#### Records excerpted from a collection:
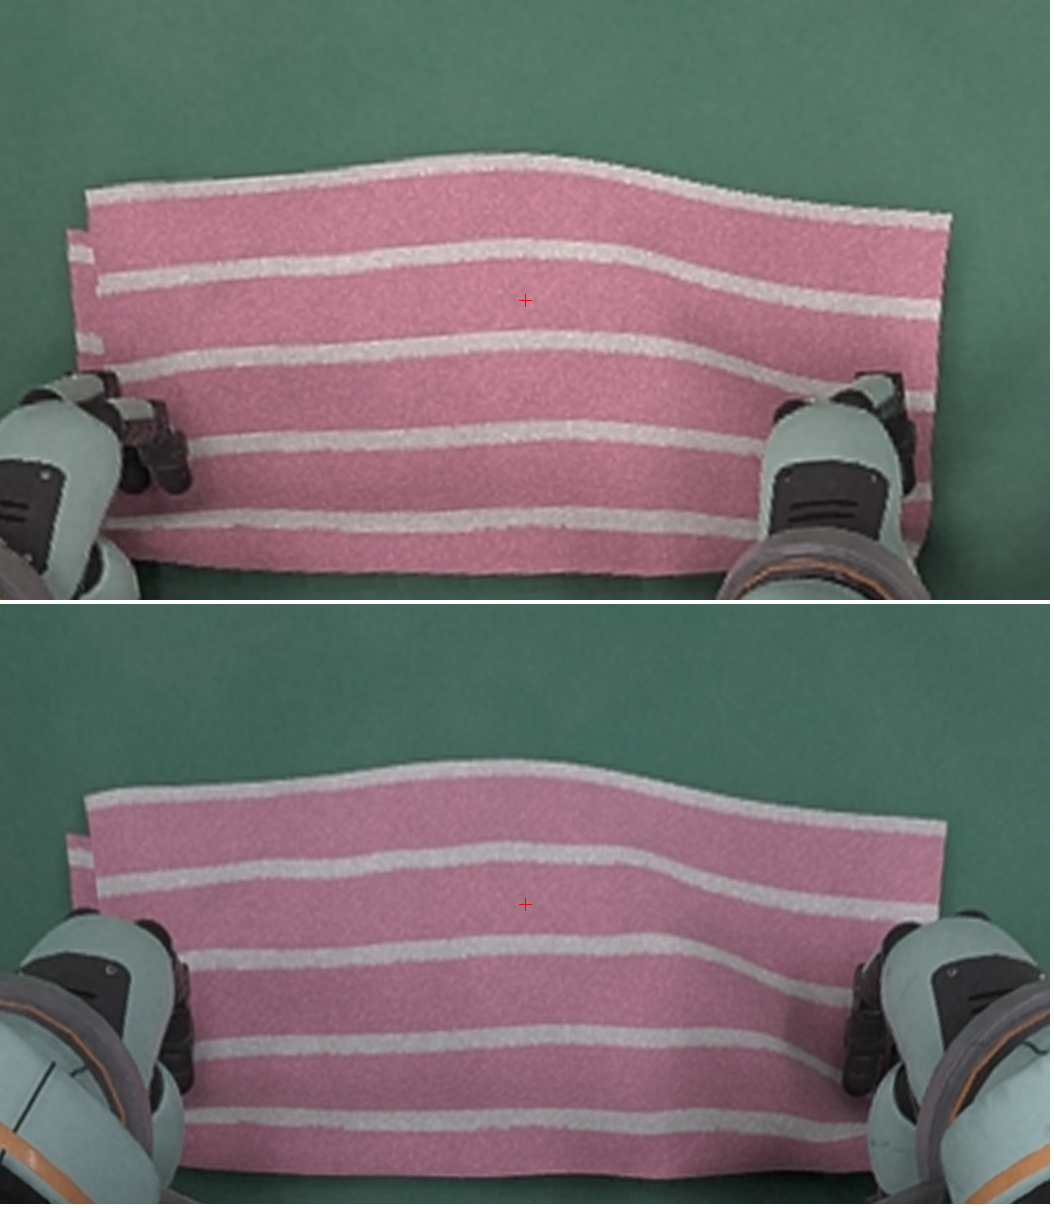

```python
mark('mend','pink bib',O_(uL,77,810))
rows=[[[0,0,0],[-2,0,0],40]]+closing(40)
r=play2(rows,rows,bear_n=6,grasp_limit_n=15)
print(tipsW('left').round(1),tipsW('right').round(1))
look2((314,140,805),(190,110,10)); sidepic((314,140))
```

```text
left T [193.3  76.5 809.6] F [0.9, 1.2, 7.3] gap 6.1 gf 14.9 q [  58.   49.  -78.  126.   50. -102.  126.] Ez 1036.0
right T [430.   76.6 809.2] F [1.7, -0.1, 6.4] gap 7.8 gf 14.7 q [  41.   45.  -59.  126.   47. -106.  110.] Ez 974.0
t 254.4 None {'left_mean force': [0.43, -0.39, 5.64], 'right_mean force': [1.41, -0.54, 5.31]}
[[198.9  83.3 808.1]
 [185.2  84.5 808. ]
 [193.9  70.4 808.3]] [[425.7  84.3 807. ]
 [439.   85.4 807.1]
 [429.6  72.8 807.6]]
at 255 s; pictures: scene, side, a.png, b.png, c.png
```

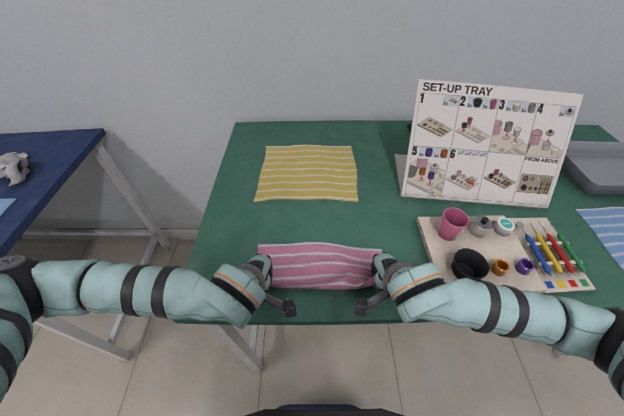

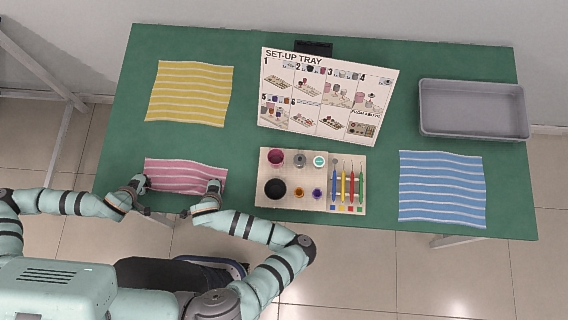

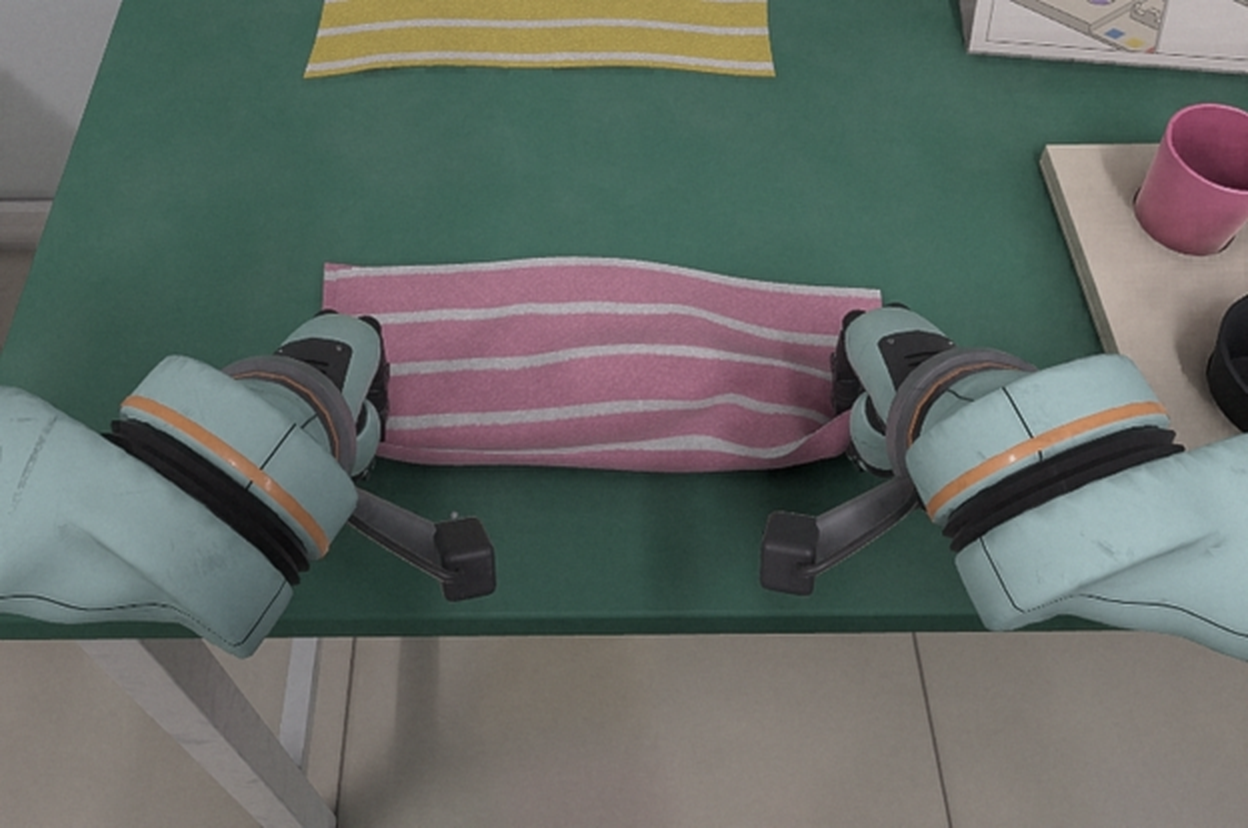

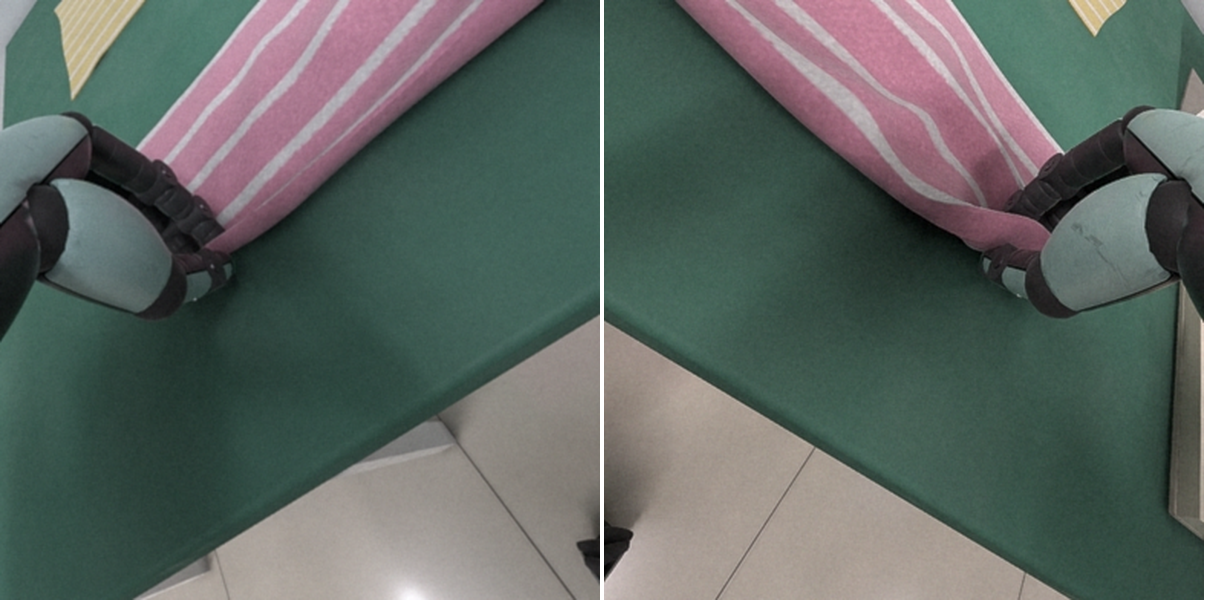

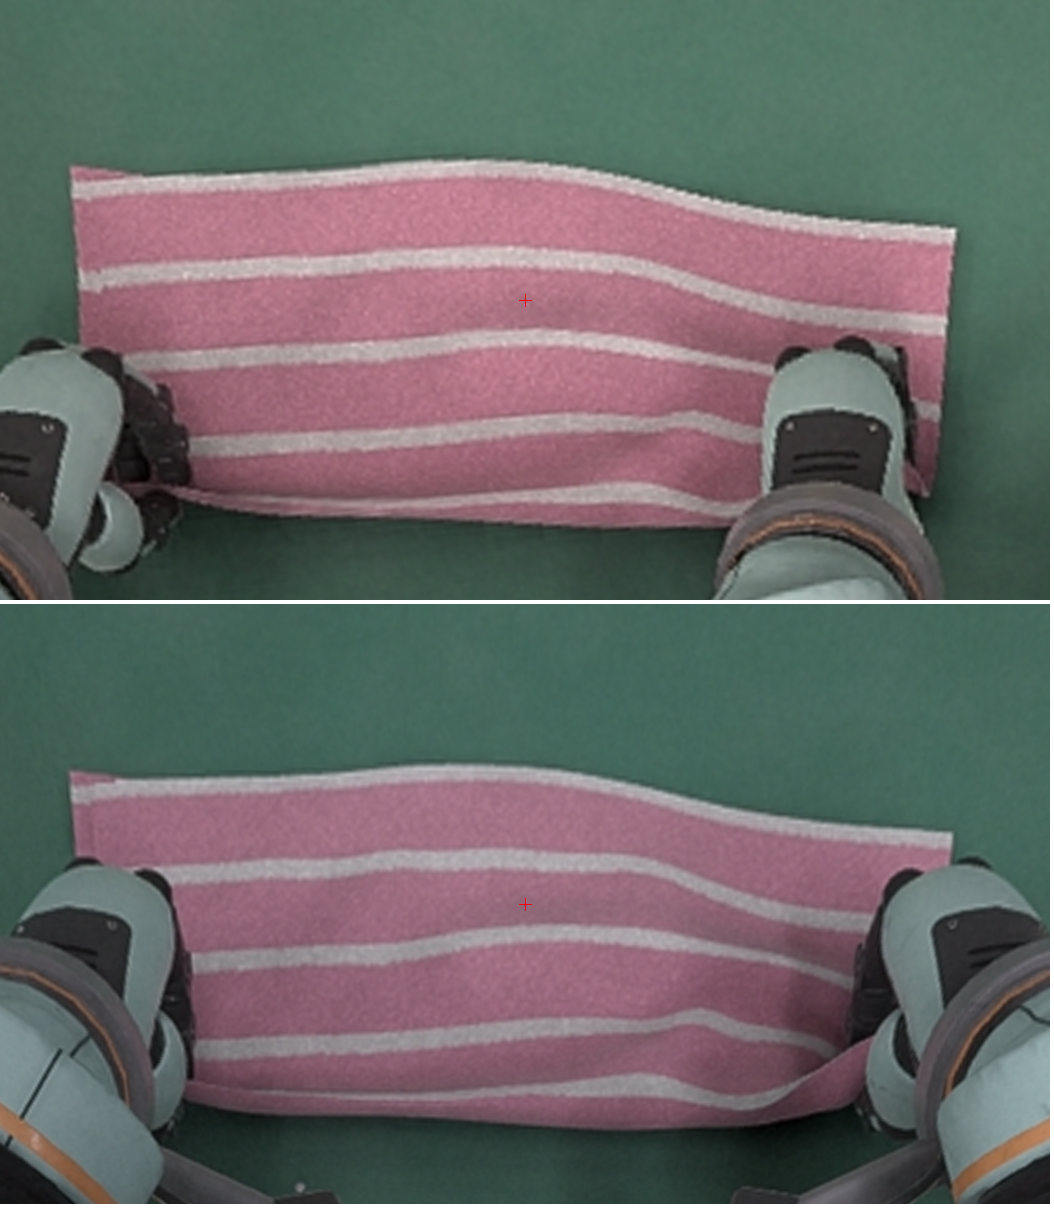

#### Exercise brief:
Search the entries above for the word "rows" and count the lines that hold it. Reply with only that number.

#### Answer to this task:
2